Para os lados do bairro Santa Terezinha, antes de que o bairro São Paulo se tornasse realidade, duas equipes rivais disputavam o tradicional campeonato varzeano. De um lado, o todo-poderoso Ypiranga de Dorly Caldas, com seu uniforme “a lá Flamengo”. Com menos prestígio e com características mais simples, os Gráficos de Antor Santana, dirigido por Zé Martins, que tinha Eudes, o açougueiro; Paulinho, que depois foi para o Vale; e um montão de gente boa (alô, Tião Batucada, por onde andas). Tinha o Kanelinha também. Mas na frente, minha gente, Sinval e Tião, irmãos de sangue, levavam terror às defesas adversárias e ao delírio a grande massa de torcedores do clube da jaqueta amarela.
Sinval, construindo; Tião, fazendo os gols. Todo tipo de gol: com a perna canhota, com a direita, com cabeceios. Gols em quantidade e qualidade. Gols para ninguém botar defeito. E não é que, um belo dia – tudo na vida tem um registro -, a dupla aporta no Esporte Clube Rio Doce, clube ferroviário dirigido por outro “mulatinho” e educador chamado João Rosa (disciplinador como poucos). E no time da locomotiva, cheio de bons valores, muito bem treinado, a dupla se consagrou e se eternizou por anos e anos em defesa do clube também de camisa amarela. Fez história. Conquistou títulos. Os dois deixaram seus nomes nas lembranças dos torcedores do clube e daqueles que apreciavam um futebol bem jogado. Tião, em especial, fazendo gols em profusão. Tivemos o privilégio de atuar ao lado da dupla, bem como, quando no EC Democrata, estivemos em lados opostos. Dificuldades para ninguém botar defeito.
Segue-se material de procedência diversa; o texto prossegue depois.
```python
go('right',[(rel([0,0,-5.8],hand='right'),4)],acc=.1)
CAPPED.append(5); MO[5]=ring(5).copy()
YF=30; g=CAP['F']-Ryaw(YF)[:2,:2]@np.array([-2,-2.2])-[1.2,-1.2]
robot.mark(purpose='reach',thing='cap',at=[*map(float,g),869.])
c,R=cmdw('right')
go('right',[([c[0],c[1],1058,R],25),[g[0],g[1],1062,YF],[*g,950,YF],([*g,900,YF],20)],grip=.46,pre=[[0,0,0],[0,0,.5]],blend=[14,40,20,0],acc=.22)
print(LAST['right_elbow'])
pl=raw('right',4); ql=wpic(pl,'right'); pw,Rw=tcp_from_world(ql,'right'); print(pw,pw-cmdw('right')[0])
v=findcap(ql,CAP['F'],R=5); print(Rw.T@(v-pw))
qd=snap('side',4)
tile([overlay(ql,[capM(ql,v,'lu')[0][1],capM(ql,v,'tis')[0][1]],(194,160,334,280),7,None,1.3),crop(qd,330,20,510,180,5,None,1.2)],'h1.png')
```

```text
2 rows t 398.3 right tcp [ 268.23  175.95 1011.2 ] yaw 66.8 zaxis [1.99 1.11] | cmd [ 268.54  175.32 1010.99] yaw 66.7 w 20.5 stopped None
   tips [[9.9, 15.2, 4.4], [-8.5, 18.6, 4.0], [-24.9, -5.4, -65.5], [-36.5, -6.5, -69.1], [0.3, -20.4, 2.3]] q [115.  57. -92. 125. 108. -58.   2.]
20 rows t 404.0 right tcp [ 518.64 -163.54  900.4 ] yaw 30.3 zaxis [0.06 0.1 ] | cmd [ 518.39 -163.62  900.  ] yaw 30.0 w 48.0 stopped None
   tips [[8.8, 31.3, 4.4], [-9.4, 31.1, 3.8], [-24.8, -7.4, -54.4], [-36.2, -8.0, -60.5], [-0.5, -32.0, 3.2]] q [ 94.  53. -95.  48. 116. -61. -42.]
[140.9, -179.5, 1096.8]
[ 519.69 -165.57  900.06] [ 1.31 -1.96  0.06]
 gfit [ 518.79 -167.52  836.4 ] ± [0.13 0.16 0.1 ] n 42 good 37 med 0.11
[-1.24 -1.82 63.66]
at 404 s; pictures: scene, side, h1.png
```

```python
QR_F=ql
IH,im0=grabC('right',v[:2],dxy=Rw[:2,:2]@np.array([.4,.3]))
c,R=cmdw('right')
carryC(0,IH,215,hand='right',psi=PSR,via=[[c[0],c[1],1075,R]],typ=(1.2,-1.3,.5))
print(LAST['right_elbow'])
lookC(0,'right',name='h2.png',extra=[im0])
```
Nosso inesquecível João “Jota” Nunes, o imortal Cavaleiro Negro, quando nos confrontos entre Democrata x Rio Doce, tinha verdadeiros pesadelos em ter pela frente o desbravador Tião. Independentemente dos resultados, quase sempre favoráveis ao Democrata, Tião consignava em profusão seus gols contra a Pantera. De pé, quase caído (Tião não caía nunca), de cabeça, de joelhos, enfim, de todo jeito. As narrativas de Jota sobre o nosso Tião são pitorescas.
Detalhe: o nosso Tião, irmão do Sinval, da dupla do barulho e do inferno astral para as defesas adversárias, é cunhado do nosso Tião Boleiro, o Tiãozinho, de tanto sucesso no futebol brasileiro. Fazer o quê? É a vida.
Tião, o da dupla, pessoa de personalidade ímpar, coração puro, enfrenta problemas de saúde. Quanto a Sinval, com sua sanfona de oito (8) baixos, continua animando forrós.
Vida longa para Sinval e Tião, uma dupla do barulho no futebol amador de Governador Valadares!